You seem to be intellectually shallow to me.
You can very well consider that Russia lost the Cold War but the Russians view it as that they understood that communism and Soviet empire were bad they gave freedom to Europe by moving out.
If you insisted on them feeling defeated, they would change their mind and return to Europe around early to mid-1990s.
Regarding de-despotization, Russia had a thriving democracy between 1988-1993 until Clinton helped his client Yeltsin usurp power and to steal election in 1996.
Putin is a great improvement in terms of rule of law, freedoms, and he was generally the answer to both Yeltsin’s tyranny and failed economy.
Regarding de-communization don’t make me laugh. Only idiots waye wars on statues.
As far as statues are concerned, where do you draw the line? Is it really acceptable to have statues of mass murderers (the Bolshevik leaders were mass murderers) in public places? Had the Nazis erected statues of Hitler in Germany, should they have remained in place?

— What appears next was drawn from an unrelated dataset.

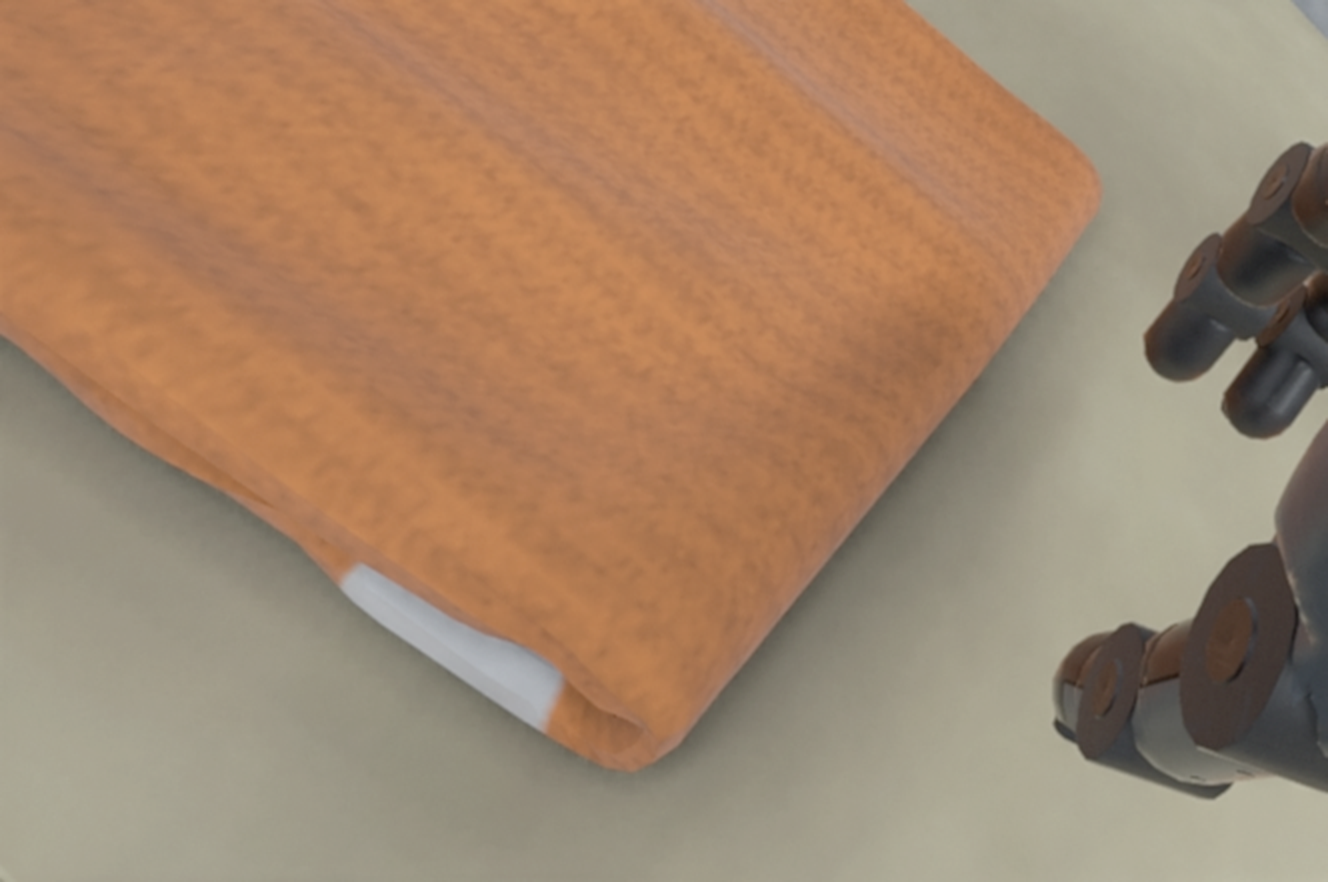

But even if we accepted the idea of “not fighting the statues” in its purest form, why do the Russian occupiers erect statues of Lenin in Ukraine? They surely seem to love their Bolshevik murderers. They fly Soviet flags too.
De-Communization isn’t only about statues. In my country we have a law that prohibits former Communist functionaries and agents from holding certain positions in public administration. No such restrictions were enacted in Russia.

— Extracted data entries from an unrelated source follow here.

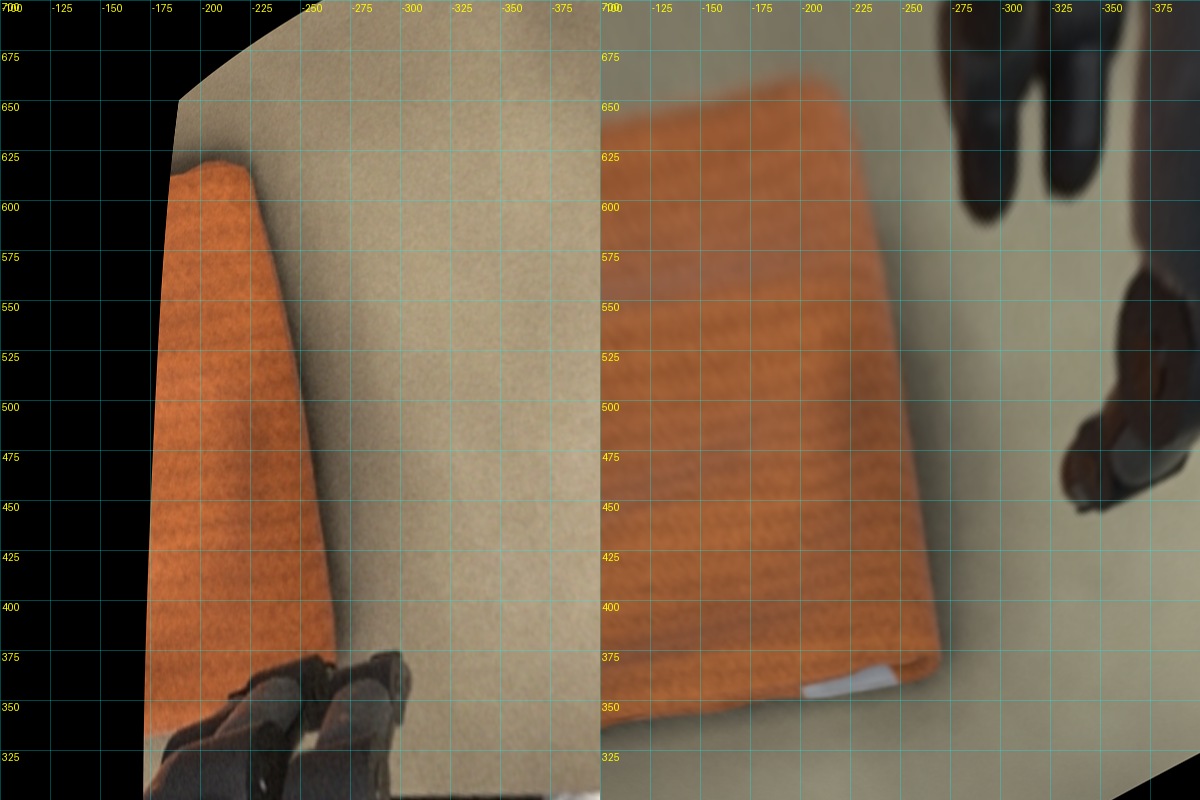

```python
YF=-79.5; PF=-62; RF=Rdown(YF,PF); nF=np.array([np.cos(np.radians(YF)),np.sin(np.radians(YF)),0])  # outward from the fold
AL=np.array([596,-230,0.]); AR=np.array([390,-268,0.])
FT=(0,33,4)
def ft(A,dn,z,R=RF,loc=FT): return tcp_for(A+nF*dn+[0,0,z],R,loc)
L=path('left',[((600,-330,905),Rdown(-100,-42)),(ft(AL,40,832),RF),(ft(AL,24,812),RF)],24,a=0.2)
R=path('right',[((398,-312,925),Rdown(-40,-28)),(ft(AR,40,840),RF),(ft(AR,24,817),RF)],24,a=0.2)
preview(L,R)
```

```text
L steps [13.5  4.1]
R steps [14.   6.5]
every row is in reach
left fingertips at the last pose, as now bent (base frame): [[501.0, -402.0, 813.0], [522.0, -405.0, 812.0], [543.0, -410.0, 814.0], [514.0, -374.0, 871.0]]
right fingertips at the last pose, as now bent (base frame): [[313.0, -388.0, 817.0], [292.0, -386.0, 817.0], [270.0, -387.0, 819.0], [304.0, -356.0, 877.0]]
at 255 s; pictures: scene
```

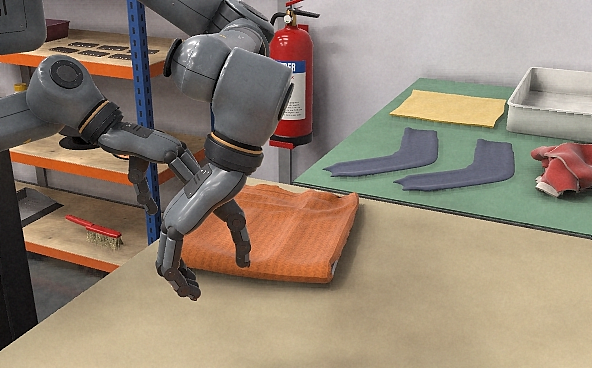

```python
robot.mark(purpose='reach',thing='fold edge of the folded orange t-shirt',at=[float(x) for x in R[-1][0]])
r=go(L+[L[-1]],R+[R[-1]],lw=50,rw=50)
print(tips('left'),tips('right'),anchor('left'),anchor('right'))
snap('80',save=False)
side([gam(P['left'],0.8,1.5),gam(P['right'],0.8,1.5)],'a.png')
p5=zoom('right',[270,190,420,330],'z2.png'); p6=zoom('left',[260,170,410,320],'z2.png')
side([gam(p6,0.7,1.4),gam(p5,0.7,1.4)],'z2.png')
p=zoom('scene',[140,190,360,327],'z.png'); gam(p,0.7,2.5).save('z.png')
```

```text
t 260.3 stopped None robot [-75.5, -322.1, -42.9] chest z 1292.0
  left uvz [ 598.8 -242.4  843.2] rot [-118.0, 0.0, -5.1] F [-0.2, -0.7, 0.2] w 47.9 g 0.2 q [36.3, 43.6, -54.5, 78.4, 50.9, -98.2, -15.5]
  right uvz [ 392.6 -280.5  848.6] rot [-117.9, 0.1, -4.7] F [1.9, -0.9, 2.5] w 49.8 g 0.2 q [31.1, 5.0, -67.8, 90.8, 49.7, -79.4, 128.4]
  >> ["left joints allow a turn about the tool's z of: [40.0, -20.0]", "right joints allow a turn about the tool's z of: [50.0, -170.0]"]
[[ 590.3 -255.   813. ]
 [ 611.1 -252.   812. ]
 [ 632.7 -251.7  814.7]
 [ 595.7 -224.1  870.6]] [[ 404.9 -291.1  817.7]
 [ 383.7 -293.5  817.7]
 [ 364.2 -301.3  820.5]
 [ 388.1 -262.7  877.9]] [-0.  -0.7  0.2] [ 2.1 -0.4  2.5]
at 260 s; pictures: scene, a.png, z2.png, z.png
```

You are trying to claim that Russia has been de-Communized, but where is the evidence?
In Russia Communism is only part of the problem. Russia has no tradition of free political institutions (Novgorod didn’t represent the Russian mainstream and it was destroyed anyway). A few months in 1917 could not create a tradition.
Saying that Putin has improved the rule of law and freedoms is a sick joke. Putin’s political opponents are either dead, or in prison, or in exile.